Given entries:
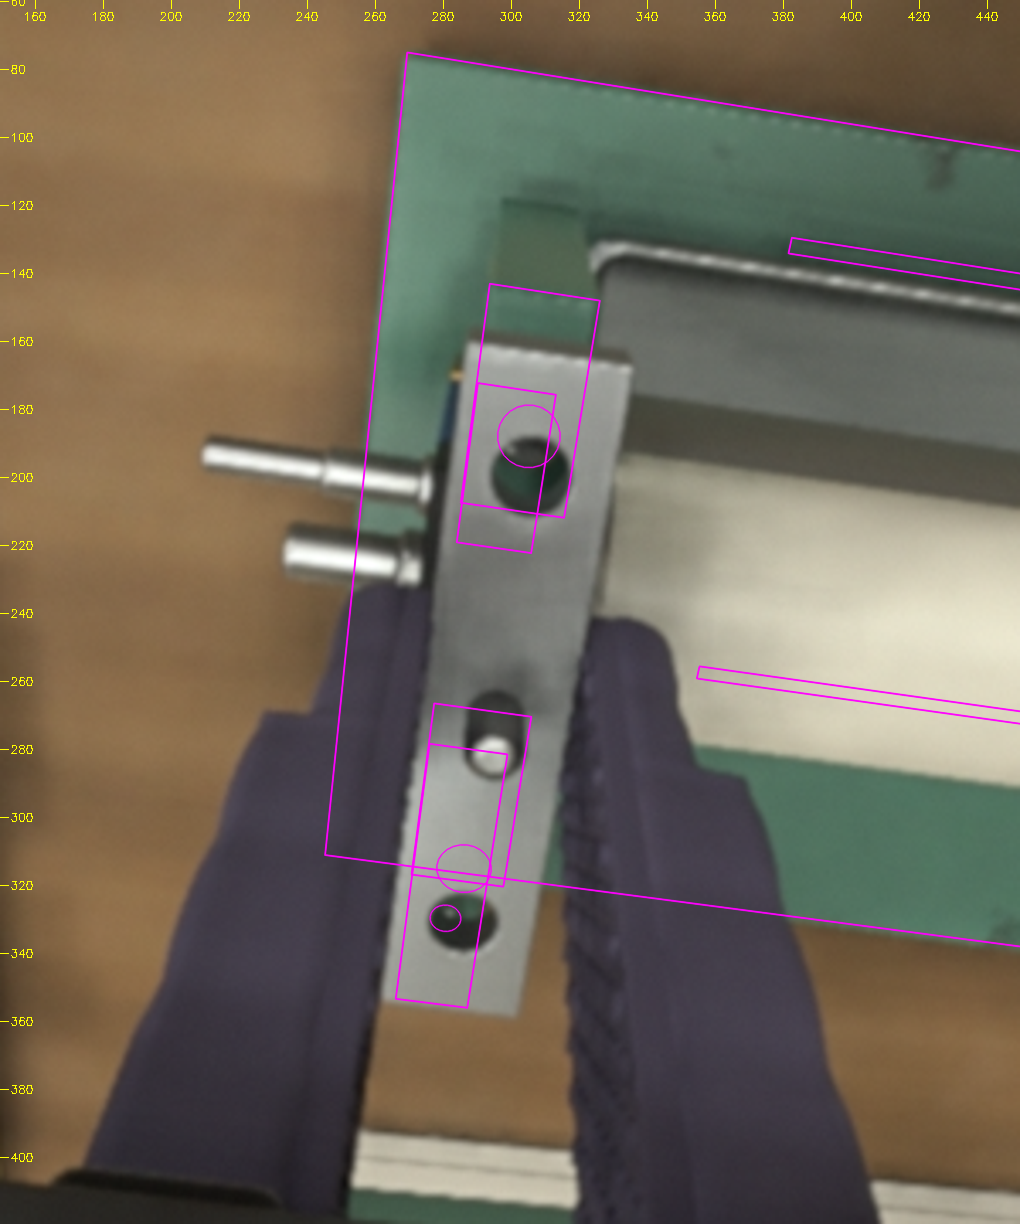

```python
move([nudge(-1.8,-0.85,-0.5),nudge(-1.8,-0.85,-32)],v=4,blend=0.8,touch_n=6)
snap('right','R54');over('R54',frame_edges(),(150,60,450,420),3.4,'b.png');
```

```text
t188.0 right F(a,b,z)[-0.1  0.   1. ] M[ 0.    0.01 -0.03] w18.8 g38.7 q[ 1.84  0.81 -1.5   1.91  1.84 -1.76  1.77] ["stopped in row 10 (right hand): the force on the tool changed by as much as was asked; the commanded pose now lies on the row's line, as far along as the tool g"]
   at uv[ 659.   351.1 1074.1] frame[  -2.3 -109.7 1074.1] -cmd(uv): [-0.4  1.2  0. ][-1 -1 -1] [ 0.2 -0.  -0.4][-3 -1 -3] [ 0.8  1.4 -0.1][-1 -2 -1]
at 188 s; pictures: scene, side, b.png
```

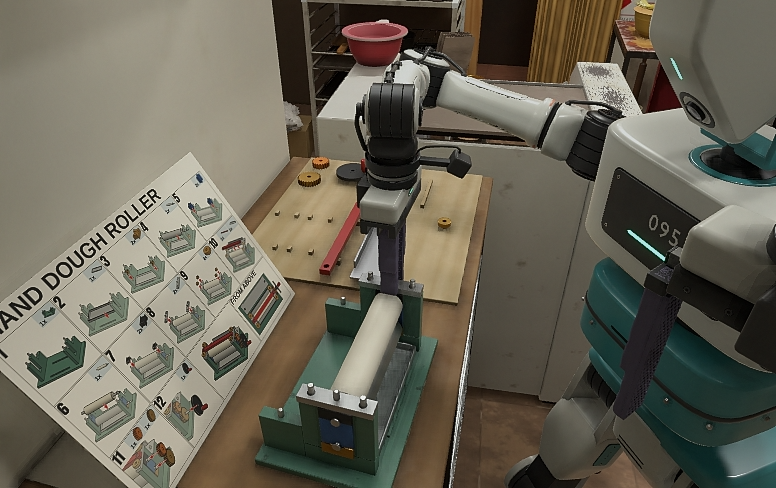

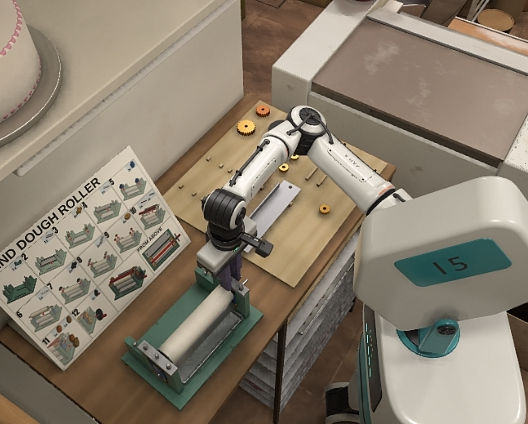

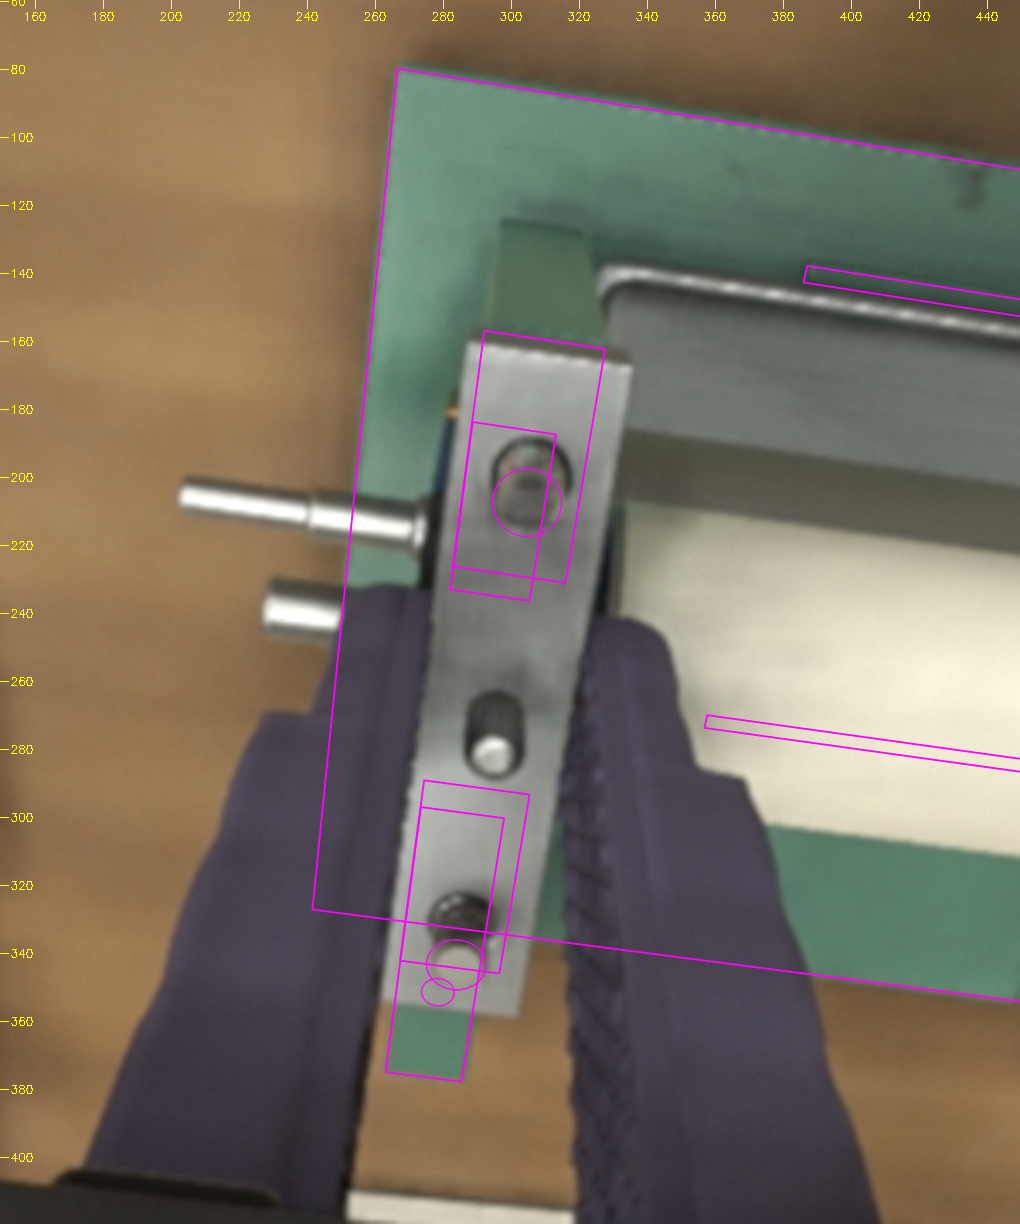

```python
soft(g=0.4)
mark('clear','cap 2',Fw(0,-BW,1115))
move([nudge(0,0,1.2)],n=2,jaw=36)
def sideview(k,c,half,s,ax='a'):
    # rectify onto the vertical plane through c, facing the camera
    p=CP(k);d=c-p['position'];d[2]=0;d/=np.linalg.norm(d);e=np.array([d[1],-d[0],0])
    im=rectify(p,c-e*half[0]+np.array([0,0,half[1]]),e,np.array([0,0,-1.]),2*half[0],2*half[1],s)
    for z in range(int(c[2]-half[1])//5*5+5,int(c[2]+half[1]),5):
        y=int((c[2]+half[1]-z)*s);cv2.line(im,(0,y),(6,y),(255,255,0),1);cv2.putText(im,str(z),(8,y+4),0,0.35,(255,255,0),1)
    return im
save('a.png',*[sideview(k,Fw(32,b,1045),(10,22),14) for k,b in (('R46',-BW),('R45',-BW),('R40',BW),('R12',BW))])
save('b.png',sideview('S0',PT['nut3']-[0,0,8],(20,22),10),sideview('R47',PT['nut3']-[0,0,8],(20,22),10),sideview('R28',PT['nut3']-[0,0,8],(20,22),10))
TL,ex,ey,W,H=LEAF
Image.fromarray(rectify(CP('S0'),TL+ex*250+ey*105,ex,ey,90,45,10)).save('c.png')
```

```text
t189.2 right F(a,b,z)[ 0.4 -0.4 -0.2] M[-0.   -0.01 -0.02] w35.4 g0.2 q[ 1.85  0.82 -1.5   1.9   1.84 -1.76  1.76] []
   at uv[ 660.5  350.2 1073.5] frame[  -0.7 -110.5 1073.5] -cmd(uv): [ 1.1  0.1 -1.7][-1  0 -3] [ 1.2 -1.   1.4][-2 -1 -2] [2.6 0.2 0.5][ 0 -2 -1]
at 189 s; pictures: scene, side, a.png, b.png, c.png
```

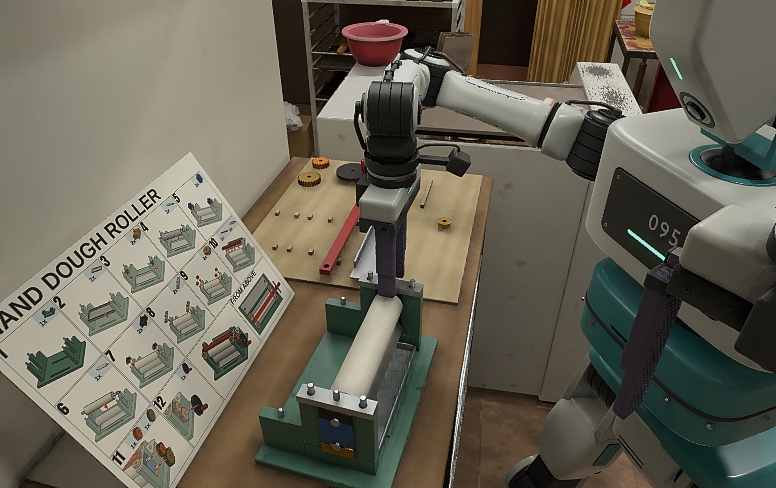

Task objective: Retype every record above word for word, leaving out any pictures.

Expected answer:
```python
move([nudge(-1.8,-0.85,-0.5),nudge(-1.8,-0.85,-32)],v=4,blend=0.8,touch_n=6)
snap('right','R54');over('R54',frame_edges(),(150,60,450,420),3.4,'b.png');
```

```text
t188.0 right F(a,b,z)[-0.1  0.   1. ] M[ 0.    0.01 -0.03] w18.8 g38.7 q[ 1.84  0.81 -1.5   1.91  1.84 -1.76  1.77] ["stopped in row 10 (right hand): the force on the tool changed by as much as was asked; the commanded pose now lies on the row's line, as far along as the tool g"]
   at uv[ 659.   351.1 1074.1] frame[  -2.3 -109.7 1074.1] -cmd(uv): [-0.4  1.2  0. ][-1 -1 -1] [ 0.2 -0.  -0.4][-3 -1 -3] [ 0.8  1.4 -0.1][-1 -2 -1]
at 188 s; pictures: scene, side, b.png
```




```python
soft(g=0.4)
mark('clear','cap 2',Fw(0,-BW,1115))
move([nudge(0,0,1.2)],n=2,jaw=36)
def sideview(k,c,half,s,ax='a'):
    # rectify onto the vertical plane through c, facing the camera
    p=CP(k);d=c-p['position'];d[2]=0;d/=np.linalg.norm(d);e=np.array([d[1],-d[0],0])
    im=rectify(p,c-e*half[0]+np.array([0,0,half[1]]),e,np.array([0,0,-1.]),2*half[0],2*half[1],s)
    for z in range(int(c[2]-half[1])//5*5+5,int(c[2]+half[1]),5):
        y=int((c[2]+half[1]-z)*s);cv2.line(im,(0,y),(6,y),(255,255,0),1);cv2.putText(im,str(z),(8,y+4),0,0.35,(255,255,0),1)
    return im
save('a.png',*[sideview(k,Fw(32,b,1045),(10,22),14) for k,b in (('R46',-BW),('R45',-BW),('R40',BW),('R12',BW))])
save('b.png',sideview('S0',PT['nut3']-[0,0,8],(20,22),10),sideview('R47',PT['nut3']-[0,0,8],(20,22),10),sideview('R28',PT['nut3']-[0,0,8],(20,22),10))
TL,ex,ey,W,H=LEAF
Image.fromarray(rectify(CP('S0'),TL+ex*250+ey*105,ex,ey,90,45,10)).save('c.png')
```

```text
t189.2 right F(a,b,z)[ 0.4 -0.4 -0.2] M[-0.   -0.01 -0.02] w35.4 g0.2 q[ 1.85  0.82 -1.5   1.9   1.84 -1.76  1.76] []
   at uv[ 660.5  350.2 1073.5] frame[  -0.7 -110.5 1073.5] -cmd(uv): [ 1.1  0.1 -1.7][-1  0 -3] [ 1.2 -1.   1.4][-2 -1 -2] [2.6 0.2 0.5][ 0 -2 -1]
at 189 s; pictures: scene, side, a.png, b.png, c.png
```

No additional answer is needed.